Our current and preliminary work firmly establishes the feasibility of molecular methods as applied to avocado genetics.

Progress Report

We have used cloned DNA probes for a cellulase gene, for the ribosomal RNA genes, and for chloroplast genes to study the genetic relationships among avocado varieties. Our previous work, which is now in press (Furnier et al, Journal of Heredity, 1990), suggests that Persea americana var. guatemalensis has genetic markers from both P. styermarkii and P. nubigena which may indicate a hybrid origin for var. guatemalensis. Similarly, the rootstock cultivar G755 appears to be a hybrid of P. americana and P. schiedeana based on chloroplast DNA and ribosomal gene markers. Finally, our molecular genetic analyses indicate a pattern of relationships among the various Persea that is illustrated in Figure 1.

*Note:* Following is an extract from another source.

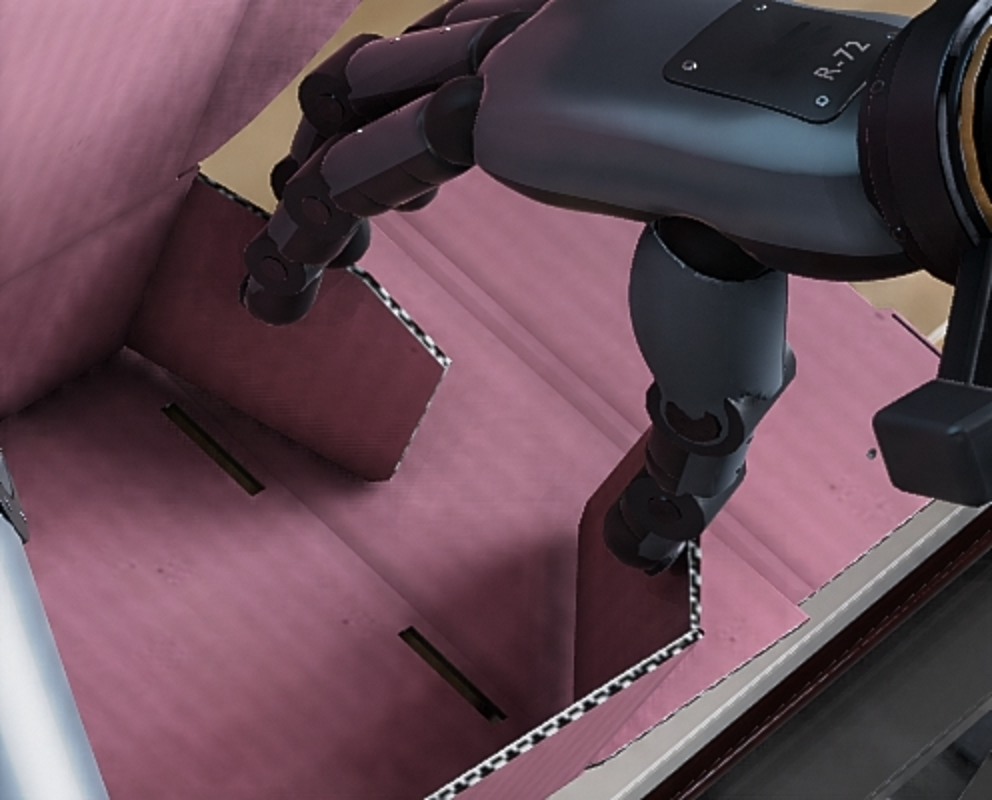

DNA has been prepared from 46 cultivars representing all three major varieties of avocado. Twenty of these samples have previously been screened using the cellulase probe. We found that some, but not all, cultivars within varieties were identifiable based on RFLP patterns. We are currently using anonymous single-copy clones (described below) for further evaluation of cultivars.

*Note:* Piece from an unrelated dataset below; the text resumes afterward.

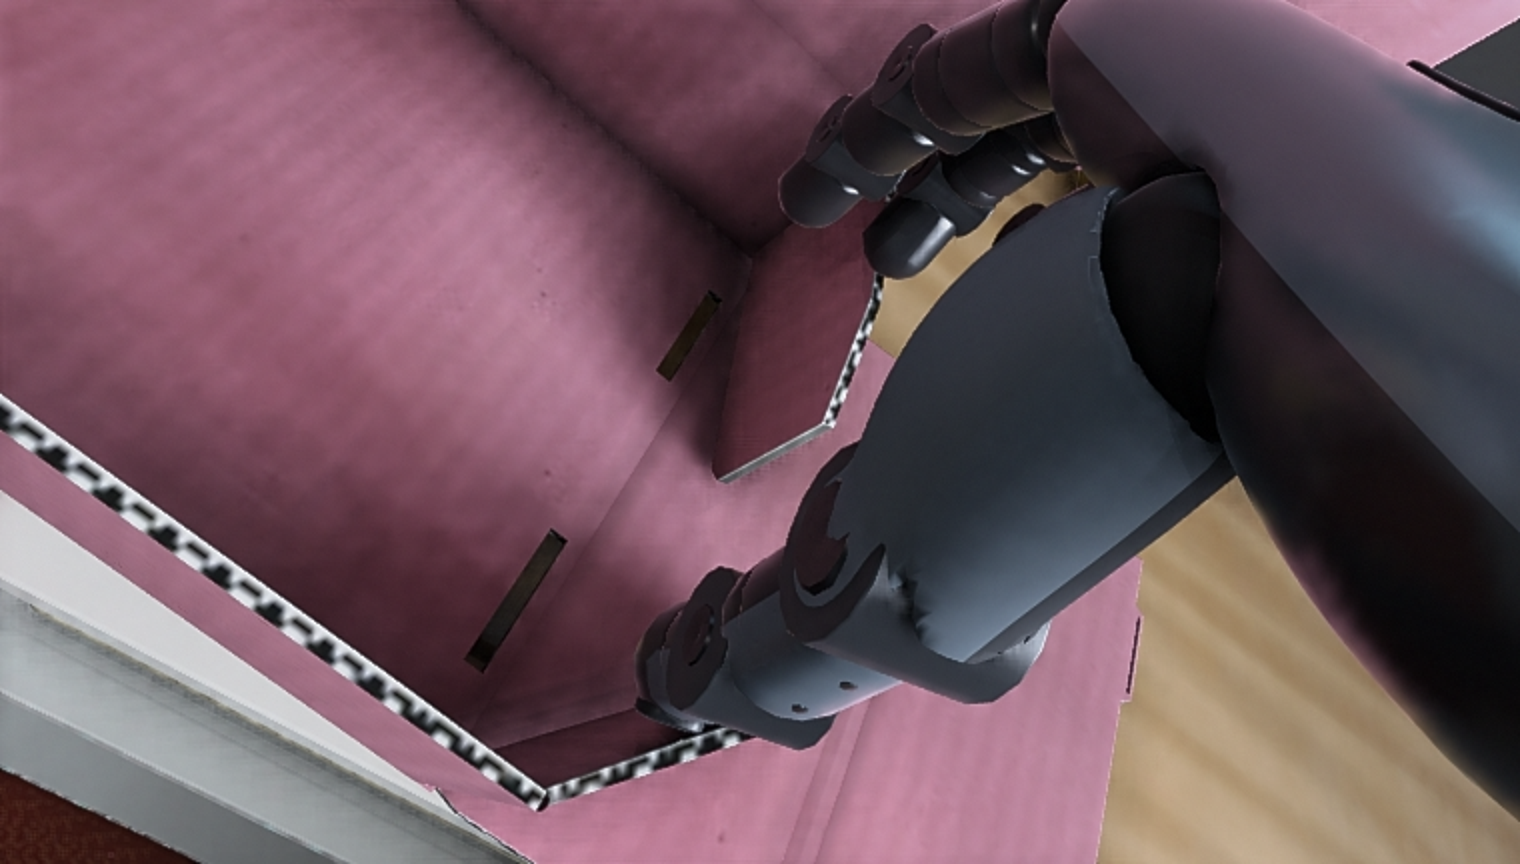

A large number of DNA clones are required to provide genetic markers for parental identification and for genome mapping. To begin work towards these two objectives, we have cloned random avocado DNA fragments into a plasmid vector and are characterizing these for their usefulness as genetic markers. To date, 15 clones have been characterized. Eleven of these clones represent single-copy sequences that are polymorphic when tested against cultivars representing three major avocado varieties and are thus good RFLP markers. Three of the remaining probes are multiple-copy sequences that appear to be highly polymorphic between cultivars within varieties. These "hypervariable" probes may be especially useful in cultivar identification. We are now characterizing 17 more clones and expect to increase the number of single-copy probes to 20-25. In addition, there are approximately 50 more clones yet to be screened and characterized.

 

Fig. 1. Relationships among Persea.

 

 

We have now begun using our probes to screen a panel of cultivars representing several commercial and experimental selections in order to address certain questions of parentage and cultivar identification which might aid the breeding program and the industry. DNA has also been prepared from approximately 85 Hass seedlings that can be regarded as F2 selfed progeny with respect to loci heterozygous in the parent. This material is now being used to test for genetic linkage among single copy probes.

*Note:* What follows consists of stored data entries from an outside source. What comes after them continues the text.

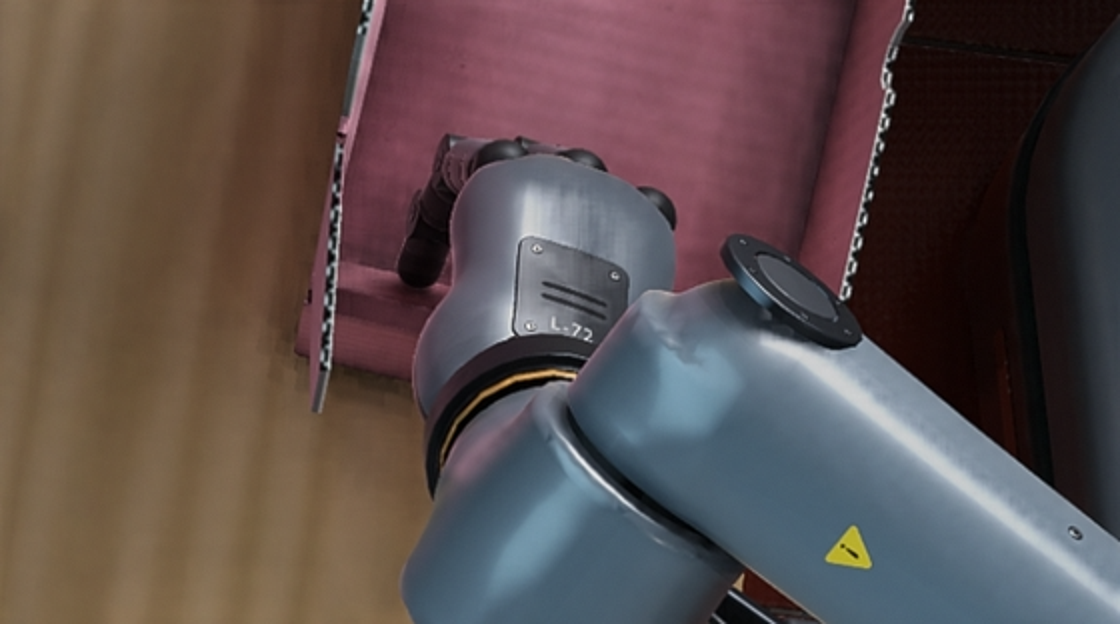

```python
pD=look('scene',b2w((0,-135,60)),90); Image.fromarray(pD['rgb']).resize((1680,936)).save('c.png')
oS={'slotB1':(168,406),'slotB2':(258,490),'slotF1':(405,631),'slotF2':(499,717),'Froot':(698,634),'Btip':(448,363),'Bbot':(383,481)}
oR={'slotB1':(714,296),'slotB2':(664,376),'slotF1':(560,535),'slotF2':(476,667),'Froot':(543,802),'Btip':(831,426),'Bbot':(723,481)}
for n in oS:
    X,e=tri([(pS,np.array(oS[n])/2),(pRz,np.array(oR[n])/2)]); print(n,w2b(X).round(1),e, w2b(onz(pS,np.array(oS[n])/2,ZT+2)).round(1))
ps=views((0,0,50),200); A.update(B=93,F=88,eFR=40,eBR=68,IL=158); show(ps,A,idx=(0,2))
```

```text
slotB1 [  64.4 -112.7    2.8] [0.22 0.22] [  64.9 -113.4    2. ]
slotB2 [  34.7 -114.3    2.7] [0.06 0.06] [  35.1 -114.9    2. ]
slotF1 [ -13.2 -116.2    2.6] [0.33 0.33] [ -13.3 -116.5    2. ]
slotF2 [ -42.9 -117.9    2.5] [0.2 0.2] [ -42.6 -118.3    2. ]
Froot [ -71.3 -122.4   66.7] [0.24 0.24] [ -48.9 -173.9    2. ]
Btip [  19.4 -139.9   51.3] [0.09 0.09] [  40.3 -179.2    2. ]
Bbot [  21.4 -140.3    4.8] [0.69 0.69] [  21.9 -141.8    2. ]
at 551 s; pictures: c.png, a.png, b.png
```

1989-90 Objectives and Expected Accomplishments

Our objectives during the current project year are; (1) To identify and characterize a large number of genomic clones from avocado. Ultimately, we hope to characterize more than 100 clones in order to establish a large number of RFLP markers. The genetic characterization requires that we hybridize each cloned fragment to a panel of avocado material in order to identify so-called "single copy" genes and to further identify those genes which are polymorphic; (2) We will also search among our cloned fragments for potential hypervariable sequences which will prove especially useful in determining genetic fingerprints of cultivars; (3) We plan to continue making DNA preparations from avocado cultivars and related Persea species; and (4) we will continue to screen panels of various cultivars to address certain problems in avocado breeding, as well as our F2 progeny to be used in constructing a genomic map of the avocado.

The data obtained in our work will be analyzed to (1) establish the genetic basis of each molecular clone (e.g., single copy, multiple copy); (2) search for linkage relationships among RFLP's based upon the analysis of segregating F2 progenies; and (3) establish unique genetic identifications of all avocado cultivars.

In future years we intend to assemble a detailed RFLP map of the avocado genome where individual RFLP's will mark segments of all 12 avocado chromosomes. This technology has proved very powerful in tomato, maize, soybean, and other crop breeding efforts, and it should prove even more powerful when applied to the genetic characterization of long-lived crops such as avocado.